There are universities filled with academic departments of all kinds: physics, math, sociology, music, political science, philosophy, oceanography, education, and so forth. You get the picture. We have these academic discipline-based divisions in America. Yet, statistical records that compare American education of kindergarten through the university level show that American kids today are less knowledgeable than their parents! How can that be? Don’t we have a National Science Foundation pumping billions into research and educational activities? Don’t we have associations like the AAAS, the AMS and the AGU to foster education in the technical disciplines?

The answer to all the above is yes; billions and billions of dollars spent over the decades since the end of WWII have gone into educating Americans. To what avail? Our national ranking nears the bottom of the other industrialized countries according to some objective set of metrics. There was an initiative a few years ago at the NSF called CDI (Cyber-enabled Discovery and Innovation). To my mind this was a great concept, an initiative to foster innovation backed by money (funding).
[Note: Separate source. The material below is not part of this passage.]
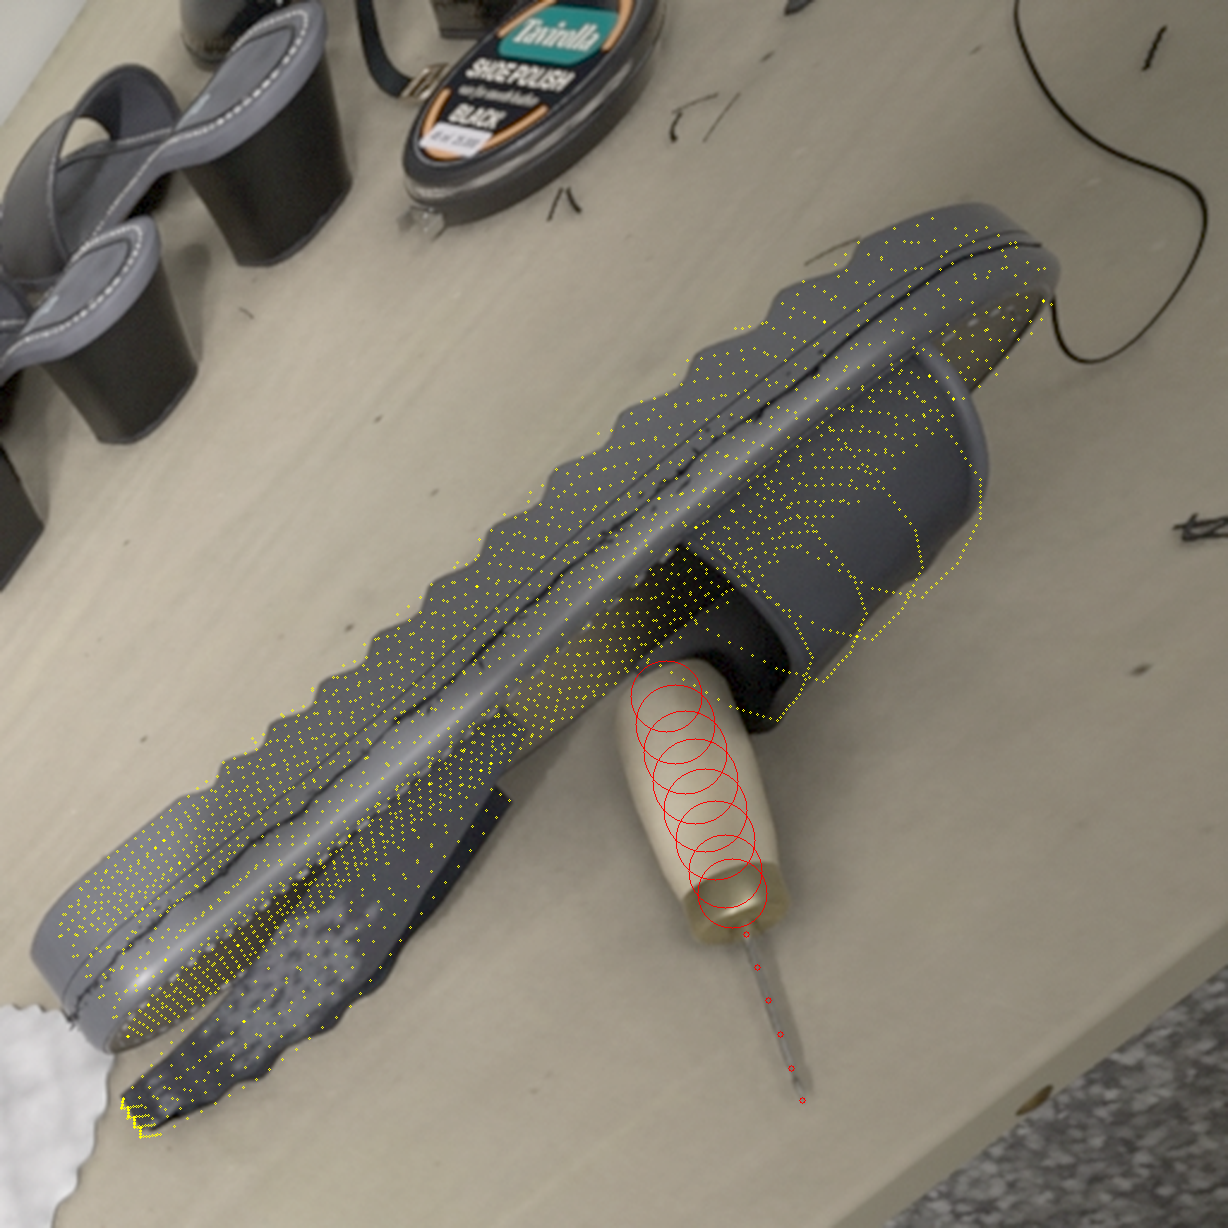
However, I think that the NSF bureaucracy got in the way of its stated desire to seek out innovation and discovery by having uncreative people in charge of determining what was a creative concept and what was not.
[NB: the review committee is made up of heads of departments within NSF, tethered to the protection of their specialized areas of concern]. It did not seem that the NSF sought to leapfrog into the future for new out-of-the-box creative thinking but sought to infuse (or tweek) with a bit more cash what is already done in the way of research, relabeling new activities as CDI.
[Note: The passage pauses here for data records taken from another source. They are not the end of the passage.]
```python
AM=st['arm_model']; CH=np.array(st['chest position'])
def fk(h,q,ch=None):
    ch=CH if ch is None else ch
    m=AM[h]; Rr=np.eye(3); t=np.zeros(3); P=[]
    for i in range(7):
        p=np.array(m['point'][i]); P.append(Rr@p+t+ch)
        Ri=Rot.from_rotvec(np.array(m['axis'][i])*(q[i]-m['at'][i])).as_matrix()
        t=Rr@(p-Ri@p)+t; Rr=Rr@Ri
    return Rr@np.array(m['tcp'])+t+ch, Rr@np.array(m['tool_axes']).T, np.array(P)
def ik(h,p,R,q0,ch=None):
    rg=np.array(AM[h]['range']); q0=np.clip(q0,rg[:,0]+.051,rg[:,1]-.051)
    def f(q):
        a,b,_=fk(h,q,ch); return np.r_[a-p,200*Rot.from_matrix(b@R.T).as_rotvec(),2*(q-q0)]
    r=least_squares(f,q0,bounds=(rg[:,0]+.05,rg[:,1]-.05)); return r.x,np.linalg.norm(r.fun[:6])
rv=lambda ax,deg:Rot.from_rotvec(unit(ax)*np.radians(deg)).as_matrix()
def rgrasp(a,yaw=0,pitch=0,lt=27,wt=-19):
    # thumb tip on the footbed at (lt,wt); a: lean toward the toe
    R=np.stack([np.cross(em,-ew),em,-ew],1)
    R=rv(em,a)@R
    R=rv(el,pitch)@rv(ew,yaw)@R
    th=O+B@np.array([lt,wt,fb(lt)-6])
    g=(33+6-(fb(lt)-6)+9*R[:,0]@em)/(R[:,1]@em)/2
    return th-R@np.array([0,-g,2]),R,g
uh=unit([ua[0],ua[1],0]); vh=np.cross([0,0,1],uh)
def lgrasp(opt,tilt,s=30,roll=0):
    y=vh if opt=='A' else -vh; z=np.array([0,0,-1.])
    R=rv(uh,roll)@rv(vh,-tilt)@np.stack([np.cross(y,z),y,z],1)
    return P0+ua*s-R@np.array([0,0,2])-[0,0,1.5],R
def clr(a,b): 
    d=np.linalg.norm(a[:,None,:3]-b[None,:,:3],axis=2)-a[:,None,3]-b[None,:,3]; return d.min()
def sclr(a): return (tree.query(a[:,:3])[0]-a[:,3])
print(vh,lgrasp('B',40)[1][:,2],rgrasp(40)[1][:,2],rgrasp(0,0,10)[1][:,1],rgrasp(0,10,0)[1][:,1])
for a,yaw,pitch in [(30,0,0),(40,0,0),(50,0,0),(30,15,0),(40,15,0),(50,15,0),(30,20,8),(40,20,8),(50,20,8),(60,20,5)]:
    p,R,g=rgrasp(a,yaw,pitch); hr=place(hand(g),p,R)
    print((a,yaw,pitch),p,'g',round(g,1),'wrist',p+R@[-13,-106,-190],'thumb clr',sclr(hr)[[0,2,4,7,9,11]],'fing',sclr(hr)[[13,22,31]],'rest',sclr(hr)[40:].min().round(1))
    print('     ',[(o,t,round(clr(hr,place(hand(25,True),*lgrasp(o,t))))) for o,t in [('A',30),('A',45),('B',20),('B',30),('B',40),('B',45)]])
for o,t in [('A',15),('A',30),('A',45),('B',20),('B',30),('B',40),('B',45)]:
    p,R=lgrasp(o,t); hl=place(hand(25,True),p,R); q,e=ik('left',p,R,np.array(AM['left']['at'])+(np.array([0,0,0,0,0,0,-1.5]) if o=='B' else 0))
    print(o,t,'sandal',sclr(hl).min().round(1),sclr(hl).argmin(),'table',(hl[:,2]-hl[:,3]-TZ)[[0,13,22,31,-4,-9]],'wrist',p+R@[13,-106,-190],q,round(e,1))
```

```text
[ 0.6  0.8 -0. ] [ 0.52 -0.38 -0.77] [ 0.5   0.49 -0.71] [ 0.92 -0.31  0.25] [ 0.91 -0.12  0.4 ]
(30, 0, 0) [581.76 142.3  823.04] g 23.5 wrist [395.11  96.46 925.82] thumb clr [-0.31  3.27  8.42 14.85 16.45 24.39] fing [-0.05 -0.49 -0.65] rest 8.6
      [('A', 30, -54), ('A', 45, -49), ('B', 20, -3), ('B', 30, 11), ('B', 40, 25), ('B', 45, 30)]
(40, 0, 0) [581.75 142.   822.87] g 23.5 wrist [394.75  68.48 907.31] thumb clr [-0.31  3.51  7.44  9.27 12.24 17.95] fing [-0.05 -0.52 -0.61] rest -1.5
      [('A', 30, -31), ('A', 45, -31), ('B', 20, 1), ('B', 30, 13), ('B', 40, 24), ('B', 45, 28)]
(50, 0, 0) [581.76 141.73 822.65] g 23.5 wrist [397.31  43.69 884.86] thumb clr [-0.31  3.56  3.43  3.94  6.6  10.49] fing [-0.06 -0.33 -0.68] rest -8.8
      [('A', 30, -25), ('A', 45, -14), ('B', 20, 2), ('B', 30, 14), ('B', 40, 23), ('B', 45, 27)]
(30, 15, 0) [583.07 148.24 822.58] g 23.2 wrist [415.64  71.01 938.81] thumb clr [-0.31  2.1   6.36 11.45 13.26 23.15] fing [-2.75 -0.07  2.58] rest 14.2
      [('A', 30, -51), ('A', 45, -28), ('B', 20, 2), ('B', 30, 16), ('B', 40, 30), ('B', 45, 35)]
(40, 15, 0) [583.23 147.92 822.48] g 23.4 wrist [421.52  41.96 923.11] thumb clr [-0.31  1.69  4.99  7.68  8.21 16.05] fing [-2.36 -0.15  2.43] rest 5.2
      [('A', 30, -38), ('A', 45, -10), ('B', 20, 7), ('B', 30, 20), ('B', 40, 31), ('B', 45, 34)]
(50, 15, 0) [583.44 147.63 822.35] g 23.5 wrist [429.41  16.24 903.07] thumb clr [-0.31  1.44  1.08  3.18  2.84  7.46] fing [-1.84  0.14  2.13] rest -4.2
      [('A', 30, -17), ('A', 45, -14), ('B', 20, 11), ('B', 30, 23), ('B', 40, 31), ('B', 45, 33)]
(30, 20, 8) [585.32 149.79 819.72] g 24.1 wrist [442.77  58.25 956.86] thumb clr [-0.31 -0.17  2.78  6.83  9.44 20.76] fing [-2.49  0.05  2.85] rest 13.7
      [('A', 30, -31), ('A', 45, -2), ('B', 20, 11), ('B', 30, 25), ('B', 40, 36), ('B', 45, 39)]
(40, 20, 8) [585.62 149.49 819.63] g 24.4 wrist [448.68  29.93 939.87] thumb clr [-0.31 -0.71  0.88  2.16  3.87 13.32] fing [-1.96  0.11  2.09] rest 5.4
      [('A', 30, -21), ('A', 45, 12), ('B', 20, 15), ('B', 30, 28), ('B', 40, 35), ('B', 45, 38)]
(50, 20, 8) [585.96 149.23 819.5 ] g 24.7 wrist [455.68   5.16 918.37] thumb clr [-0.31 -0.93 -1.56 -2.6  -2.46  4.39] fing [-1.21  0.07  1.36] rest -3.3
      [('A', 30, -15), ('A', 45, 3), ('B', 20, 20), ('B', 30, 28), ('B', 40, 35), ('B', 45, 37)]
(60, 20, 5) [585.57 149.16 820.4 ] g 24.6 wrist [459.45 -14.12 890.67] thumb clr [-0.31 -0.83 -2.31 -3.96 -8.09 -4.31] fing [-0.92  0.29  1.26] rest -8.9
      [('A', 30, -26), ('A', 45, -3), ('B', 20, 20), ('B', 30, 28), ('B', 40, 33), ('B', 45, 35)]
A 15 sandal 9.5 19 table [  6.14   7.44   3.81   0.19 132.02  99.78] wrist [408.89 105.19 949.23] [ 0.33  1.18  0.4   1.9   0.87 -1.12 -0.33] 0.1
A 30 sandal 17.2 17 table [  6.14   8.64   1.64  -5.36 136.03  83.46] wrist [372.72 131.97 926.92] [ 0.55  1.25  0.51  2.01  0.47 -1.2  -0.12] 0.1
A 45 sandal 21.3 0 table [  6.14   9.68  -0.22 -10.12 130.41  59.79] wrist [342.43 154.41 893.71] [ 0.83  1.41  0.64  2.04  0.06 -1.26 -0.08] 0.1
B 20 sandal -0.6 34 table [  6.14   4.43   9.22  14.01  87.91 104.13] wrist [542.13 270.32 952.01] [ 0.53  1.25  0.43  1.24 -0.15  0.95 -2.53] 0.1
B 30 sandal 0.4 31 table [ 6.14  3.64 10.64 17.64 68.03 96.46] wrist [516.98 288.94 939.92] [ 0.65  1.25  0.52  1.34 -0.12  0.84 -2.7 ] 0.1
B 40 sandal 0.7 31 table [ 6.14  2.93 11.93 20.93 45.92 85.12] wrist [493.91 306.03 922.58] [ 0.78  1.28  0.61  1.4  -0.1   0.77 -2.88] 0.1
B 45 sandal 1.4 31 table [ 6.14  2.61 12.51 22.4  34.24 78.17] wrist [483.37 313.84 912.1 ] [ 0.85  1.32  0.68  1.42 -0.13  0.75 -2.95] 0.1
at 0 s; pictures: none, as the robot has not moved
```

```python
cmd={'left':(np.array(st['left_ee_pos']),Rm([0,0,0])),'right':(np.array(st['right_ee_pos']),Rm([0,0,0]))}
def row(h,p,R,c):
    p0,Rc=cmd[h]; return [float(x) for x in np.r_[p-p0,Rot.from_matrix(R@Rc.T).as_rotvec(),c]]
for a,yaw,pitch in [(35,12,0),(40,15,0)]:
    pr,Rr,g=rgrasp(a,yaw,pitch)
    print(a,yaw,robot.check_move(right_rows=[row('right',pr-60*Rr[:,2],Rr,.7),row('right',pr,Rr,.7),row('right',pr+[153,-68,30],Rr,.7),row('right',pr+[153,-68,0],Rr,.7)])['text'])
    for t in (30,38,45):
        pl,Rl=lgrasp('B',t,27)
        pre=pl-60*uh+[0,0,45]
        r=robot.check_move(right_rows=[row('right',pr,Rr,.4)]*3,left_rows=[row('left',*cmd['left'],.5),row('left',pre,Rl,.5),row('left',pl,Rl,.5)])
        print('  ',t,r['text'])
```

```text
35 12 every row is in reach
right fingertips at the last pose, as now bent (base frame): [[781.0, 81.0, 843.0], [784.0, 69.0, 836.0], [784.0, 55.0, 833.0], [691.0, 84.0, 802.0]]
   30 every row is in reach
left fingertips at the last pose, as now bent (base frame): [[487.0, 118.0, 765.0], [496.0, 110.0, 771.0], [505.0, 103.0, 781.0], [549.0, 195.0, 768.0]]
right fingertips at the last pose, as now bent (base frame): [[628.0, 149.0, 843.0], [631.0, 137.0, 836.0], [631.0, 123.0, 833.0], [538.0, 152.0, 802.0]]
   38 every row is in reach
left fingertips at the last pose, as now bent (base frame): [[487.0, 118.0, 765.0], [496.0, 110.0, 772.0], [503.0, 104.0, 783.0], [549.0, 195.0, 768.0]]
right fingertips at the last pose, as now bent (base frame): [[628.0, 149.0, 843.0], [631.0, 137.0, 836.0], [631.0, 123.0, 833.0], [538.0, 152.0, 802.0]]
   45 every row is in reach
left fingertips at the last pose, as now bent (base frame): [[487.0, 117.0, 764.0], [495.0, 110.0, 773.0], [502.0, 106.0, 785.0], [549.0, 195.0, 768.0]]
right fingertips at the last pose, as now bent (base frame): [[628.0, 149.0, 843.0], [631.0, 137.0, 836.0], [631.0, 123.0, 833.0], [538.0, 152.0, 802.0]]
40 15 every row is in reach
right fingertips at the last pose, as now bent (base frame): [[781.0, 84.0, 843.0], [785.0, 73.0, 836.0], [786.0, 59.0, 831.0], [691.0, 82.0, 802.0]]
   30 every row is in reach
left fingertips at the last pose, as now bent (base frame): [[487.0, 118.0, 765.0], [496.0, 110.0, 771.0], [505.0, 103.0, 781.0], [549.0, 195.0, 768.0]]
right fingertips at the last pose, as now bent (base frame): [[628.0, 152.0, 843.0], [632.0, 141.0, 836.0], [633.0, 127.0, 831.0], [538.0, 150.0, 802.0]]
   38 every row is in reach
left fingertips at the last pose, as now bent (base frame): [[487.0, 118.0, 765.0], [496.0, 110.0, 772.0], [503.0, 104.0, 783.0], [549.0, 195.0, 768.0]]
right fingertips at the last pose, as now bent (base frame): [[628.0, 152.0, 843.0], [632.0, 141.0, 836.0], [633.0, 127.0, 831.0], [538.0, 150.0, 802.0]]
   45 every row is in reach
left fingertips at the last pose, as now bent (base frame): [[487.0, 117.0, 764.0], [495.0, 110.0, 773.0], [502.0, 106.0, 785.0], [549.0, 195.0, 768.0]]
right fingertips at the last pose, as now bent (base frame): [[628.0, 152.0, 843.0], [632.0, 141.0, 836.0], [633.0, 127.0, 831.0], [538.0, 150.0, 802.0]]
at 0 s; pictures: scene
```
How can America improve the education of the next generation so that it is smarter and more creative than the present generation? The idea was suggested to me by the title of a book written in Europe about 20 years ago: “The Discipline of Creativity.” Maybe we need to think about how to create academic disciplines (or departments) along non-traditional lines: the Department of Innovation, the Department of Creativity, the Department of Discovery, and the Department of Improvization.

Students and their teachers and professors can earn certificates in, innovation, creativity, discovery or improvisation, along with their tradition BA, MA or PhD from a traditional, societally accepted discipline.

Personally, I think Sparetime University (STU) is one of those undisciplined non-traditional approaches to fostering out-of the-box thinking. It is not rocket science but is a way to share as well as create knowledge, free to the recipients, and taken in at will, independent of time, place and level of education. So, STU will foster the non-traditional academic disciplines of creativity, innovation, discovery and improvisation. Maybe this can help America (and other countries as well) climb back toward single digit rankings in various categories of levels of knowledge, including but clearly not limited to science and math.